The slope of the low-energy spectrum of prompt gamma-ray burst emission

¹ Universitá degli Studi dell’Insubria, Via Valleggio 11, 22100 Como, Italy
e-mail: mattia.toffano@inaf.it
² INAF – Osservatorio Astronomico di Brera, Via E. Bianchi 46, 23807 Merate, Italy
³ INFN – Sezione di Milano-Bicocca, Piazza della Scienza 3, 20126 Milano, Italy
⁴ Universitá degli Studi di Milano-Bicocca, Dip. di Fisica “G. Occhialini”, Piazza della Scienza 3, 20126 Milano, Italy
⁵ Gran Sasso Science Institute, Viale F. Crispi 7, 67100 L’Aquila (AQ), Italy
⁶ INFN – Laboratori Nazionali del Gran Sasso, 67100 L’Aquila (AQ), Italy
⁷ INAF – Osservatorio Astronomico d’Abruzzo, Via M. Maggini snc, 64100 Teramo, Italy
⁸ INFN – Sezione di Trieste, via Valerio 2, 34149 Trieste, Italy
⁹ Institute for Fundamental Physics of the Universe (IFPU), 34151 Trieste, Italy

Received: 9 April 2021
Accepted: 1 June 2021

Abstract

The prompt emission spectra from gamma-ray bursts (GRBs) are often fitted with the empirical “Band” function, namely two smoothly connected power laws.
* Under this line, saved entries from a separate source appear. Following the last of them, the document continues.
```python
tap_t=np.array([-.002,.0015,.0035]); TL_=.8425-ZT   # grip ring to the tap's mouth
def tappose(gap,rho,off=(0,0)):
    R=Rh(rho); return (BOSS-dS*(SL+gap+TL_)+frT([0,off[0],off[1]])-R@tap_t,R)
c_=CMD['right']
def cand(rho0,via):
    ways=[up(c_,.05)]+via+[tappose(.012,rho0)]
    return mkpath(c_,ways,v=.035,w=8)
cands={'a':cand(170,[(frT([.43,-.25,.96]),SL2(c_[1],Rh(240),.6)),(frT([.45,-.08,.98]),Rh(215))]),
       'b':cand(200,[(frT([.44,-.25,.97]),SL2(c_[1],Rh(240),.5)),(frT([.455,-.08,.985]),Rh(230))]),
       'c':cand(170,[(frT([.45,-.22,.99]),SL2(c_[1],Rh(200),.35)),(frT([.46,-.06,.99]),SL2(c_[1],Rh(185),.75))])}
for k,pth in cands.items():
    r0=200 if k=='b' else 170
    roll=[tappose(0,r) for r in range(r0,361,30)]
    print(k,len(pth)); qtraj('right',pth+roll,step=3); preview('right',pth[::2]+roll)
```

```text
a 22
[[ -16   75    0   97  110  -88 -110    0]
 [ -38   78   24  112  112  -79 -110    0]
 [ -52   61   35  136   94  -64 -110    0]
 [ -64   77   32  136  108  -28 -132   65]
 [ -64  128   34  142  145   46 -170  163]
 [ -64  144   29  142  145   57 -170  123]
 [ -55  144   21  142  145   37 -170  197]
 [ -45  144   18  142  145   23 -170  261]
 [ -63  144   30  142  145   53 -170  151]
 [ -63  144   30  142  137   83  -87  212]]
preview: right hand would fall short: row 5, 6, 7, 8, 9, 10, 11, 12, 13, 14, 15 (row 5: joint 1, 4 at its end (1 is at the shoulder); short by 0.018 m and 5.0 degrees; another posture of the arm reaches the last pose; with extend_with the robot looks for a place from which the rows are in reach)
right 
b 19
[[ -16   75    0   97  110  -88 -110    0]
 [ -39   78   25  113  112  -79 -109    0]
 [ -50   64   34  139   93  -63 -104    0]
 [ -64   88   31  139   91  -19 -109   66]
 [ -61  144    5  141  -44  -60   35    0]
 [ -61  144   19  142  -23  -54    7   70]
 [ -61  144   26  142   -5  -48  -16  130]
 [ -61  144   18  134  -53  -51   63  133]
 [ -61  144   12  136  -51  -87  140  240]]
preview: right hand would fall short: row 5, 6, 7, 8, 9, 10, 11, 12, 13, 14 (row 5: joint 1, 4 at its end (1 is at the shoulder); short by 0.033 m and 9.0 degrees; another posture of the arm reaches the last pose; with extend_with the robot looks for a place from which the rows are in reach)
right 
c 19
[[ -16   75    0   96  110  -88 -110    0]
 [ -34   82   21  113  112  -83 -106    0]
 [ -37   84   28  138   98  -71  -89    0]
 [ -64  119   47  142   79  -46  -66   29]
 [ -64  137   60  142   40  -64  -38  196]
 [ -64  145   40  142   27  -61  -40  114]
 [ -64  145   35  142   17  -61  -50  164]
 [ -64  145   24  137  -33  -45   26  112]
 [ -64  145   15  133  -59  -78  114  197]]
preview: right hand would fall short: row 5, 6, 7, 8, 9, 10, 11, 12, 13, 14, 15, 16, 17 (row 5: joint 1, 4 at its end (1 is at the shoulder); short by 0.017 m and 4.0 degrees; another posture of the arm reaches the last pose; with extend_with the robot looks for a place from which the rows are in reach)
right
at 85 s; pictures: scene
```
The typical slope of the low-energy (sub-MeV) power law is α_Band ≃ −1. In a small fraction of long GRBs this power law splits into two components such that the spectrum presents, in addition to the typical ∼MeV νF_ν peak, a break at the order of a few keV or hundreds of keV. The typical power law slopes below and above the break are −0.6 and −1.5, respectively. If the break is a common feature, the value of α_Band could be an “average” of the spectral slopes below and above the break in GRBs fitted with Band function. We analyze the spectra of 27 (9) bright long (short) GRBs detected by the Fermi satellite, finding a low-energy break between 80 keV and 280 keV in 12 long GRBs, but in none of the short events. Through spectral simulations we show that if the break is moved closer (farther) to the peak energy, a harder (softer) α_Band is found by fitting the simulated spectra with the Band function. The hard average slope α_Band ≃ −0.38 found in short GRBs suggests that the break is close to the peak energy. We show that for 15 long GRBs best fitted by the Band function only, the break could be present but not identifiable in the Fermi/GBM spectrum, because either at low energies, close to the detector limit (α_Band ≲ −1), or in the proximity of the energy peak (α_Band ≳ −1). A spectrum with two breaks could be typical of GRB prompt emission, albeit hard to identify with current detectors. Instrumental design such as that conceived for the THESEUS space mission, extending from 0.3 keV to several MeV and featuring a larger effective area with respect to Fermi/GBM, could reveal a larger fraction of GRBs with spectral energy breaks.